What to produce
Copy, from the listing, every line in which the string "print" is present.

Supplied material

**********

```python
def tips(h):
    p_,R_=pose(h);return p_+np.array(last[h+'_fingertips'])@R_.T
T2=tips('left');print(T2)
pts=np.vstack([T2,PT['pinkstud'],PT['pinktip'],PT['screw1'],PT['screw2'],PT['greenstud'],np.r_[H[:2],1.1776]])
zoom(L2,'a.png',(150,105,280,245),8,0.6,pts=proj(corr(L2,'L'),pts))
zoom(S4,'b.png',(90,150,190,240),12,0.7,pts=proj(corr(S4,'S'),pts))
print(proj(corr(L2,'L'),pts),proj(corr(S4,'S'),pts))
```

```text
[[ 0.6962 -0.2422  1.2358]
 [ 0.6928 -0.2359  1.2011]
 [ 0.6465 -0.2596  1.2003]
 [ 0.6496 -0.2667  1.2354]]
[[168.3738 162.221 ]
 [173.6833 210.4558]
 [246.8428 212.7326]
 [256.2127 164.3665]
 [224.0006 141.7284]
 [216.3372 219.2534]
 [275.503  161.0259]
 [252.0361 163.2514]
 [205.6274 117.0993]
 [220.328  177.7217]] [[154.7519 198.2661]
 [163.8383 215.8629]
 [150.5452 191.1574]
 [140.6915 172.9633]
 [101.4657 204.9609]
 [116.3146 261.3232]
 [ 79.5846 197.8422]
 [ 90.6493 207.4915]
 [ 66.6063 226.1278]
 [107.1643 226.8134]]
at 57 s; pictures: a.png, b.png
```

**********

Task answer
T2=tips('left');print(T2)
print(proj(corr(L2,'L'),pts),proj(corr(S4,'S'),pts))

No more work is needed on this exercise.